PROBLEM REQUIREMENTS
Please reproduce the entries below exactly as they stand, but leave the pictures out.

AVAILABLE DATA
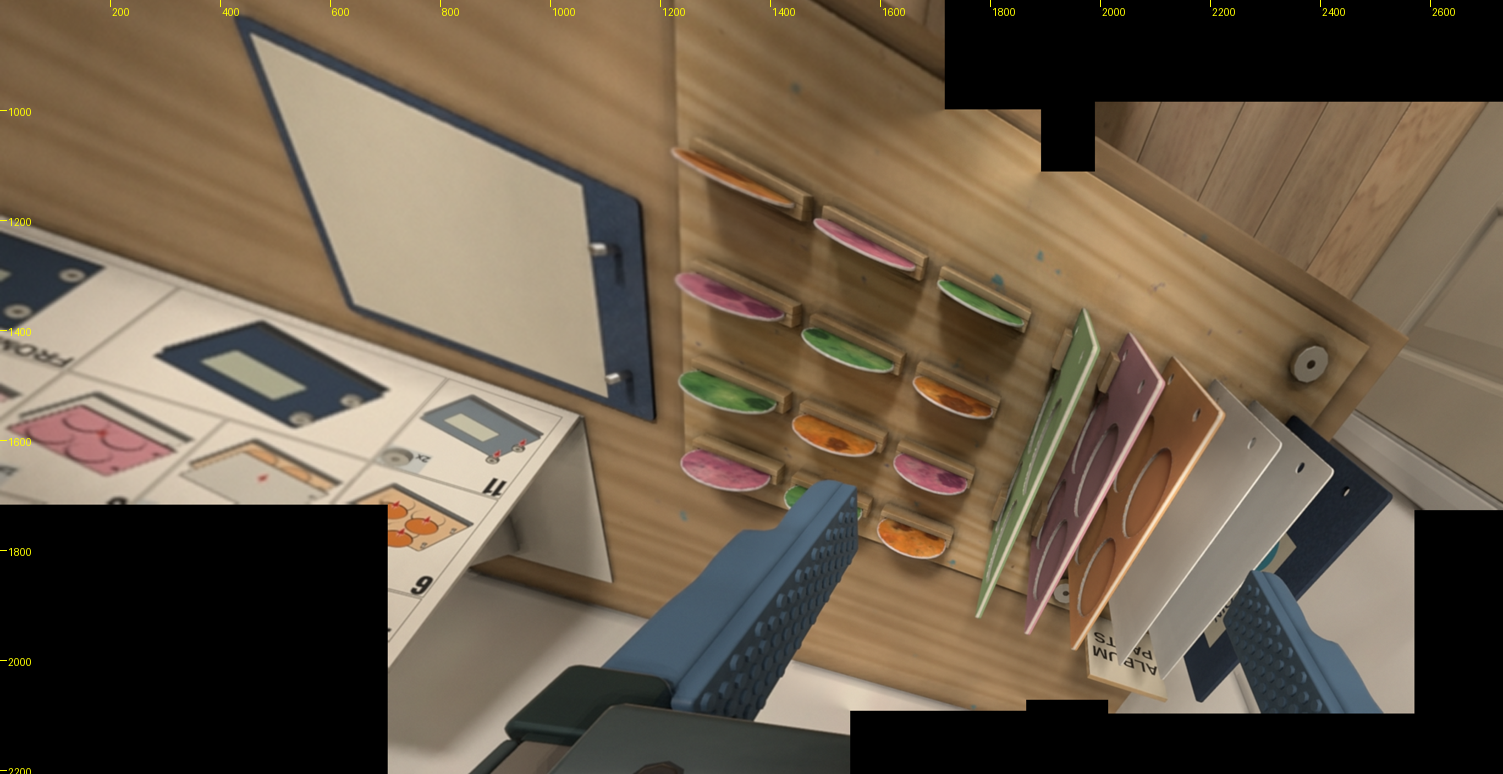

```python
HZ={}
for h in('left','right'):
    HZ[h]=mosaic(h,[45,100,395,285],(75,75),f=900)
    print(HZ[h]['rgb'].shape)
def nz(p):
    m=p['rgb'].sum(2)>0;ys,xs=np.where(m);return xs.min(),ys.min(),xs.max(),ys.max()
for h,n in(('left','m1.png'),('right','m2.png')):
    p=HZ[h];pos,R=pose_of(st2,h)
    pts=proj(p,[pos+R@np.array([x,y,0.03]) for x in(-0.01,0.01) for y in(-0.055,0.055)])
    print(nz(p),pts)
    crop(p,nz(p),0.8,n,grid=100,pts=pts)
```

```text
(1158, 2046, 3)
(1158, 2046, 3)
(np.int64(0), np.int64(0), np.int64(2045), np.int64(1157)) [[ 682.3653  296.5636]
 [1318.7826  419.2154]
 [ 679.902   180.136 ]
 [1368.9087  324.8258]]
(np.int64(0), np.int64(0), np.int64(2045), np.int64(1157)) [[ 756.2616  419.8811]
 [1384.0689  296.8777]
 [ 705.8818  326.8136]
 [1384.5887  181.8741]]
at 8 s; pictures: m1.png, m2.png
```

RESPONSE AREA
```python
HZ={}
for h in('left','right'):
    HZ[h]=mosaic(h,[45,100,395,285],(75,75),f=900)
    print(HZ[h]['rgb'].shape)
def nz(p):
    m=p['rgb'].sum(2)>0;ys,xs=np.where(m);return xs.min(),ys.min(),xs.max(),ys.max()
for h,n in(('left','m1.png'),('right','m2.png')):
    p=HZ[h];pos,R=pose_of(st2,h)
    pts=proj(p,[pos+R@np.array([x,y,0.03]) for x in(-0.01,0.01) for y in(-0.055,0.055)])
    print(nz(p),pts)
    crop(p,nz(p),0.8,n,grid=100,pts=pts)
```

```text
(1158, 2046, 3)
(1158, 2046, 3)
(np.int64(0), np.int64(0), np.int64(2045), np.int64(1157)) [[ 682.3653  296.5636]
 [1318.7826  419.2154]
 [ 679.902   180.136 ]
 [1368.9087  324.8258]]
(np.int64(0), np.int64(0), np.int64(2045), np.int64(1157)) [[ 756.2616  419.8811]
 [1384.0689  296.8777]
 [ 705.8818  326.8136]
 [1384.5887  181.8741]]
at 8 s; pictures: m1.png, m2.png
```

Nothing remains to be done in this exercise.